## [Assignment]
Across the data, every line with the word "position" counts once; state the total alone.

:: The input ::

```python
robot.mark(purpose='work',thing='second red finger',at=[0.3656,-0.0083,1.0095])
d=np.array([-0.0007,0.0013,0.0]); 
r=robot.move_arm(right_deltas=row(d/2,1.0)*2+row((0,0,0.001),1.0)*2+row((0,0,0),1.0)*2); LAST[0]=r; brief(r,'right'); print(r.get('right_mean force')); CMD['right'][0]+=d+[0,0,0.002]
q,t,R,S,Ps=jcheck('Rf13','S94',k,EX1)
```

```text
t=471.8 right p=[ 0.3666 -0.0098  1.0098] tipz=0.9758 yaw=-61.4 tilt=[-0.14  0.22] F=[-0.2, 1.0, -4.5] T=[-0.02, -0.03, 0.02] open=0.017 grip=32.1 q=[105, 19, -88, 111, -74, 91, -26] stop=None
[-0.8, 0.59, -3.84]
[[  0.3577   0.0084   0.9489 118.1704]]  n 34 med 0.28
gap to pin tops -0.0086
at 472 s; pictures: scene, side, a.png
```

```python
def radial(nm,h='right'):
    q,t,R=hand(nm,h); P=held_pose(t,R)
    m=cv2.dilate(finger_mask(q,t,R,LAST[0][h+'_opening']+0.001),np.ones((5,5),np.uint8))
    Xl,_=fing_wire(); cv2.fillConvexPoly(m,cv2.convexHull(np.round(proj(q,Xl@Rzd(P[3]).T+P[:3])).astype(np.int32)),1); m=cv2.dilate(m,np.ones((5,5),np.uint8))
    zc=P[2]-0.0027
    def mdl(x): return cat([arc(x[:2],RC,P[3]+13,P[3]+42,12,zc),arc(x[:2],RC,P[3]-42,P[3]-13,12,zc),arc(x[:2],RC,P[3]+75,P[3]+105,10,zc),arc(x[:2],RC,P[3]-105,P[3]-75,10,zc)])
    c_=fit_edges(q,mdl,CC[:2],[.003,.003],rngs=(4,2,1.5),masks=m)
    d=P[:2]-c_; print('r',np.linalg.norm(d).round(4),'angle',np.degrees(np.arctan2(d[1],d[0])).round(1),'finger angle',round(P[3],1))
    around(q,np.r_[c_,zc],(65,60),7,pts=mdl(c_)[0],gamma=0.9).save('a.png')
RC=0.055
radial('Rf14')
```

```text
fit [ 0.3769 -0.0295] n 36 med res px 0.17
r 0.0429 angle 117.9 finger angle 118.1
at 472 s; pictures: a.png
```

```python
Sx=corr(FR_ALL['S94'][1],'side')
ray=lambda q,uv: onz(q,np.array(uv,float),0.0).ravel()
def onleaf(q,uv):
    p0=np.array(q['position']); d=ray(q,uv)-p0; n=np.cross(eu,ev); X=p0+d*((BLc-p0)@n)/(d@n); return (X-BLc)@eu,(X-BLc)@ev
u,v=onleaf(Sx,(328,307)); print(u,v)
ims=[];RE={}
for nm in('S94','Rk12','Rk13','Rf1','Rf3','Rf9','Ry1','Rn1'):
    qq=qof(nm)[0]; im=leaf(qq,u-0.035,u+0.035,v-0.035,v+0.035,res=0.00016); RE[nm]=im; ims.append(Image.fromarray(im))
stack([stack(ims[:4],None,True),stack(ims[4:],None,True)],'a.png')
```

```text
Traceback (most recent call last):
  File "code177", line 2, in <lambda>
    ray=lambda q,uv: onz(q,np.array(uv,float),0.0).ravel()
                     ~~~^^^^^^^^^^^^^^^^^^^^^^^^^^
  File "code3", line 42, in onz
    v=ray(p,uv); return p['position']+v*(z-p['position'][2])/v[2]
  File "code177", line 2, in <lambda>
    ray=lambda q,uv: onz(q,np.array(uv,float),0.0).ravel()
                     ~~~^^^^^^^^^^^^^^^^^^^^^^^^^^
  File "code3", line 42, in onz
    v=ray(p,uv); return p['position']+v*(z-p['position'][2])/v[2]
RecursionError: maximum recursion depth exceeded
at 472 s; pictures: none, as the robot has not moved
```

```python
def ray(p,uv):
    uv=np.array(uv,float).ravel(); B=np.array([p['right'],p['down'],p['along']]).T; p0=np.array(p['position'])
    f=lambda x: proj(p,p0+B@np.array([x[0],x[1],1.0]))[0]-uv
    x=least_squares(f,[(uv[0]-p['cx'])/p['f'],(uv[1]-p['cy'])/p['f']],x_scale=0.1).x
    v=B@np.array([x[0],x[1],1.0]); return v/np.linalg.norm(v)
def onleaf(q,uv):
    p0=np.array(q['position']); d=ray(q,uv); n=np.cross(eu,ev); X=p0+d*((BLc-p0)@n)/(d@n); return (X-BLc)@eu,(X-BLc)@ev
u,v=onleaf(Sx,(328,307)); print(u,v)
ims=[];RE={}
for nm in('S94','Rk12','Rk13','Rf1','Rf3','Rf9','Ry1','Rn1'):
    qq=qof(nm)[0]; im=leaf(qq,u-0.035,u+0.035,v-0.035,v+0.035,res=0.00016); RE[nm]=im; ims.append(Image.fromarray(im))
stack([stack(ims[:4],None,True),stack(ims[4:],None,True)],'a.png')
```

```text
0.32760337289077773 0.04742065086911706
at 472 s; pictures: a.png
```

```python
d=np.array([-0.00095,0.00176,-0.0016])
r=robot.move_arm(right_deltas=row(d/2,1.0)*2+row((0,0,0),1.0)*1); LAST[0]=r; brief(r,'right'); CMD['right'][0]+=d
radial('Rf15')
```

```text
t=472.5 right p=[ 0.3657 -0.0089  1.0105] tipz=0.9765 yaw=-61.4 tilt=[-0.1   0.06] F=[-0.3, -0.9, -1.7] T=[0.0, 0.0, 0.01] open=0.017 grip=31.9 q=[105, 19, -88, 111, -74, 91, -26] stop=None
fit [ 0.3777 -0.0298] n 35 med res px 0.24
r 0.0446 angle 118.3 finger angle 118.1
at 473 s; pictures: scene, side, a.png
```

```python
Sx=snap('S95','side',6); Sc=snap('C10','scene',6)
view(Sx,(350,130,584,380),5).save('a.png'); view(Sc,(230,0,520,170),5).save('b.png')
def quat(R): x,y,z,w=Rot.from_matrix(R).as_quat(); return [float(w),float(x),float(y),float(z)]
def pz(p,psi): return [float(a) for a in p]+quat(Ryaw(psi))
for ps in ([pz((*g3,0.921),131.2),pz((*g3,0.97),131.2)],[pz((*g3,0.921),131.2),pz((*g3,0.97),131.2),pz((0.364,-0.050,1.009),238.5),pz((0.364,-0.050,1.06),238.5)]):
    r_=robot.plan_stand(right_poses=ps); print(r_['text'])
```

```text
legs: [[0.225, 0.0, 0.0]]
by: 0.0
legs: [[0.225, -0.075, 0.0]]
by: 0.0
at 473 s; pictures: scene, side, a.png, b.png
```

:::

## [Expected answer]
5